McCain and the Cross of Coal: GOP Front-Runner Tied to Theft of Navajo Lands

McCain

( – promoted by navajo)

According to an article over at the American Computer Science Organization:

A public research website: http://www.cain2008.org has brought together diverse historical elements of factual proof that Senator John McCain’s was the key “point man” introducing, enacting and enforcing law that removed Dineh-Navajo Families from their reservation on the Black Mesa in Arizona. The McCain revised law relocated them to Church’s Hill, Nevada (a Nuclear Waste Superfund Site, called “the New Lands” in PL 93-531). The Dineh-Navajo, a deeply spiritual and peaceful people, engaged in only peaceful resistance to being moved off lands they’d owned since 1500 A.D. Nonetheless, the Public Press and UN depicted brutalization, rights deprivation and forcible relocation.

The cain2008 website quotes from the UN report directly:

“The Black Mesa region in Arizona, USA is home to the indigenous communities of the Dineh (Navajo) and Hopi peoples. This region also contains major deposits of coal which are being extracted by North America’s largest strip mining operation. The coal mines have had a major impact on families in the region. Local water sources have been poisoned, resulting in the death of livestock. Homes near the mines suffer from blasting damage. The coal dust is pervasive, as well as smoke from frequent fires in the stockpiles. Not coincidentally, the people in the area have an unusually high incidence of kidney and respiratory disease.”

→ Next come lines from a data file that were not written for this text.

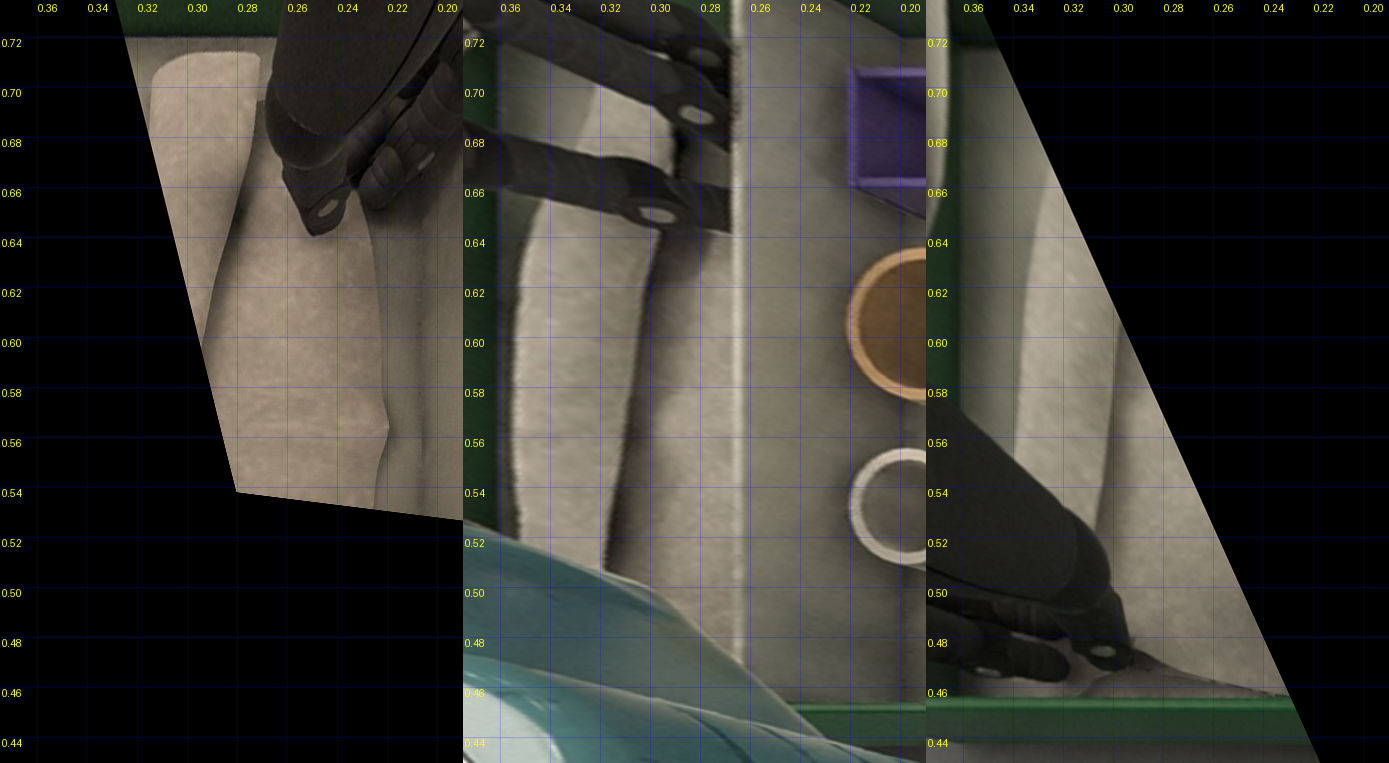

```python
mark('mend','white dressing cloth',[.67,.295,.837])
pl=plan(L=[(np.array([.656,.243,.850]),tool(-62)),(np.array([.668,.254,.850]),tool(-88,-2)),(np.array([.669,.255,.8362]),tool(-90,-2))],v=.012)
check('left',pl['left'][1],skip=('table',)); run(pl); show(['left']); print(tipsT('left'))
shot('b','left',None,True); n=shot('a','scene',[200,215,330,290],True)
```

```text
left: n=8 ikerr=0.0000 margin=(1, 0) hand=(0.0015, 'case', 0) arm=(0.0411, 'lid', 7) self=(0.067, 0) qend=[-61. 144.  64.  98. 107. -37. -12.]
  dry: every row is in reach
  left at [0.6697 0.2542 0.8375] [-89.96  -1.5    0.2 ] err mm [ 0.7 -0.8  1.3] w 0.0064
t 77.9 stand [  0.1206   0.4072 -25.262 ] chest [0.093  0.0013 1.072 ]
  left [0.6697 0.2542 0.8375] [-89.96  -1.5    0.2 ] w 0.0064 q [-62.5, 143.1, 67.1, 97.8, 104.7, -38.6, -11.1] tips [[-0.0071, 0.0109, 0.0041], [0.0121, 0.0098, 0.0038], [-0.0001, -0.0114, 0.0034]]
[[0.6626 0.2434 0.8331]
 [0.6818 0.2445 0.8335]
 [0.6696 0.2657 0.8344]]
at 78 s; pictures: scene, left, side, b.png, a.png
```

“The Dineh (otherwise known as Navajo) were stripped of all land title and forced to relocate. Their land was turned over to the coal companies without making any provisions to protect the burial or sacred sites that would be destroyed by the mines. People whose lives were based in their deep spiritual and life-giving relationship with the land were relocated into cities, often without compensation, forbidden to return to the land that their families had occupied for generations. People became homeless with significant increases in alcoholism, suicide, family break up, emotional abuse and death.”

— Marsha Monestersky for the UN Commission on Human Rights and Women Enacting Change at the UN

Will we hear more about the plight of the Sovereign Dineh Nation (SDN) in the mainstream media, or from the Democratic candidates? I won’t hold my breath, as Native American issues don’t even seem to register on their radar. That was made more than clear when Democratic President Bill Clinton left American Indian Movement [AIM] leader Leonard Peltier to rot in prison on frame-up murder charges, after already serving 25 years. Oh, and this was despite pleas for executive clemency for Peltier from Coretta Scott King, Archbishop Desmond Tutu, and the United Nations High Commissioner for Humans Rights, among others.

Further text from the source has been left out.